Dass "Compilation" trotz des alpenländischen Umfelds dennoch eine amerikanische Note versprüht, liegt an der Sozialisierung von Georg Henke. Einige Jahre seiner Kindheit verbrachte er in Staten Island, New York. Eine Zeit, die prägende Spuren hinterlassen hat. Denn hier saugte Henke den Blues, den Soul, überhaupt jegliche Art von schwarzer Musik in sich auf und entdeckte seine Liebe zu Tasteninstrumenten.

Dieser Leidenschaft blieb Henke treu, nachdem er wieder in Österreich war, absolvierte zunächst eine klassische Klavierausbildung, lernte schließlich Jazz-Piano bei Philippine Duchateau und spielte unter anderem in Formationen wie Drugstore und dem Herbie Smith Department.
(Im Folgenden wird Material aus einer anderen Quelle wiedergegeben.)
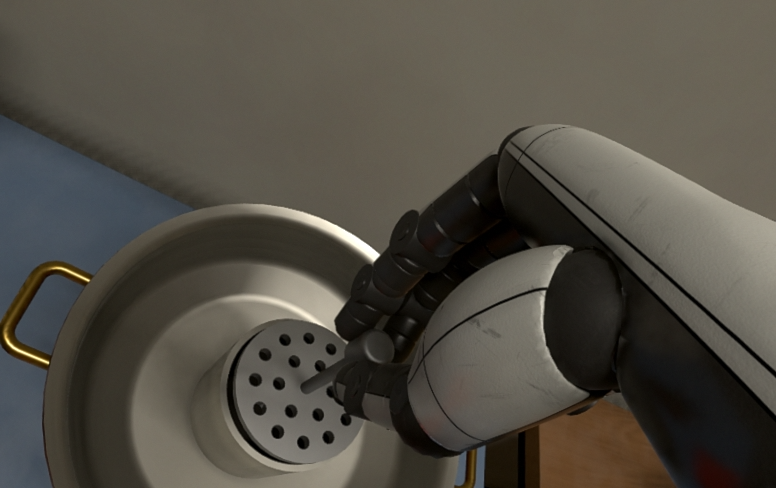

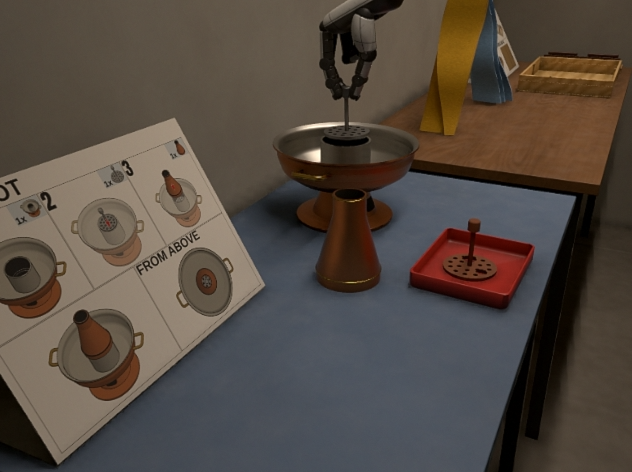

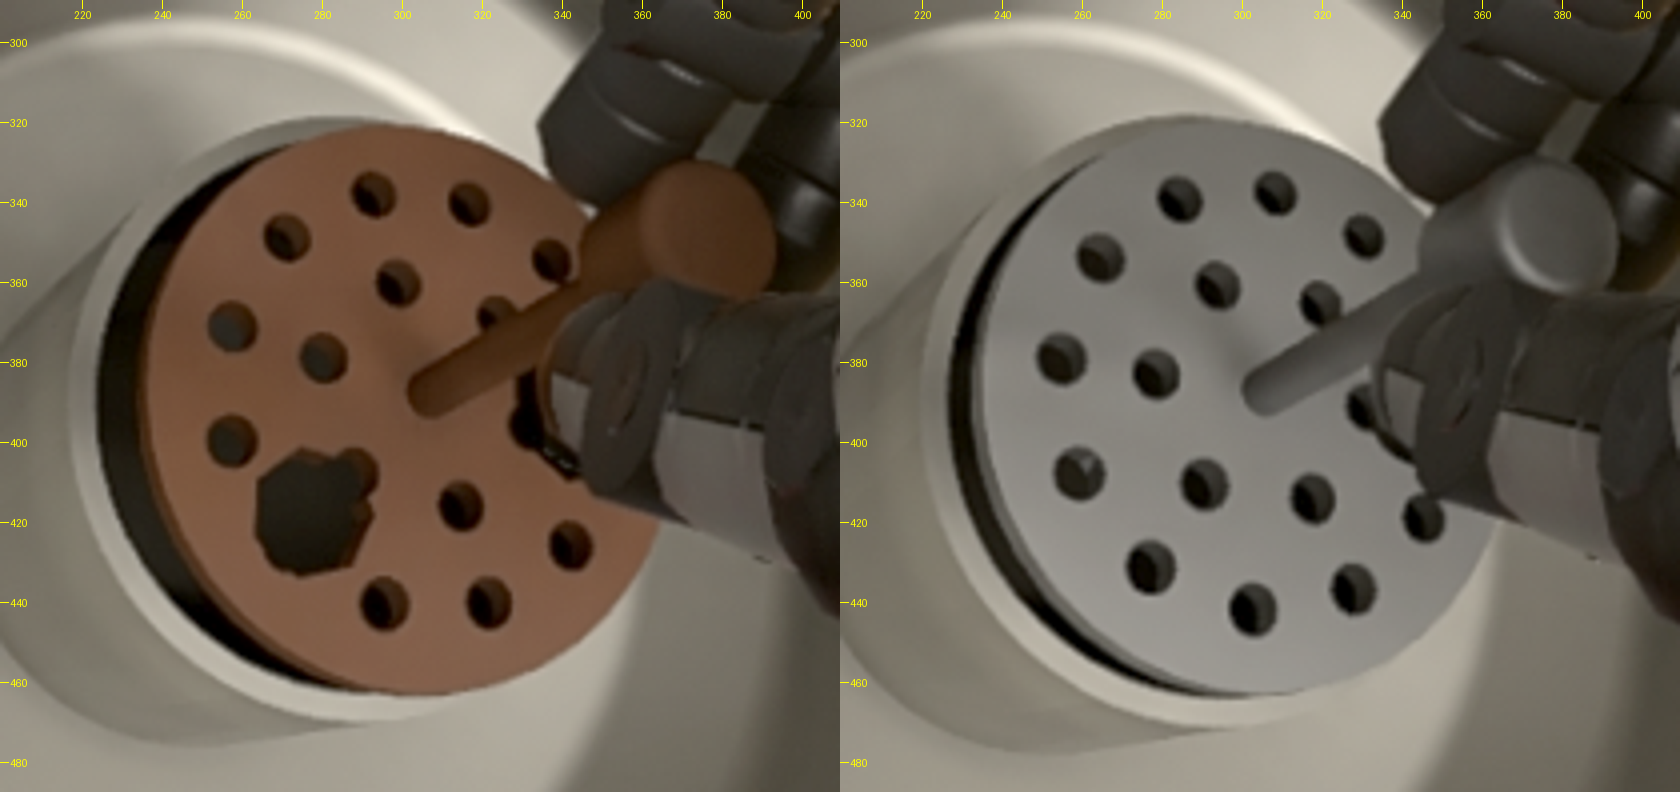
Außerdem arbeitete er in den 90ern mit dem US-amerikanischen Sänger Jul Lekey an einem Soul-Projekt und trat 2010 in Niddl & the NoNo Band mit der österreichischen Sängerin Anita Ritzl auf.

Der Ursprung der "running hybrids" reicht bis 2005 zurück. Damals scharte Georg Henke bereits einen Bassisten und einen Drummer um sich; das Trio hieß "wilful" und erreichte bei einem österreichischen Bandwettbewerb den dritten Platz. Aus "wilful" formten sich die "running hybrids", nun bestehend aus Kontrabass, Schlagzeug, Saxophon und Henkes Keyboard sowie der Sängerin Mary Broadcast, die einige Jahre später wieder aus der Band ausschied.

Wie es sich für eine echte Jazzband gehört, ist die Formation regelmäßig live zu sehen – natürlich  nicht nur in verrauchten Kellern. Die "running hybrids" spielten unter anderem schon beim Jazzfestival Frankfurt, dem bayrischen Jazzweekend und den Jazztagen Baden in Österreich. Dabei besteht die Combo nur aus zwei festen Mitgliedern, Georg Henke und Bassist Otto Scheidl. Drums, Saxofon und Vocals sind mehrfach besetzt, denn: "Wer gerade in seinem Tourplan Zeit findet, spielt bei uns", erklärt Henke das live-Konzept, "darunter sind auch echte Größen wie Tommy Böröcz, der unter anderem bereits mit Jaco Pastorius und Joe Zawinul gespielt hat, oder David Piribauer, der Drummer von Beyoncé." Auch live sind die "running hybrids" eben eine echte compilation.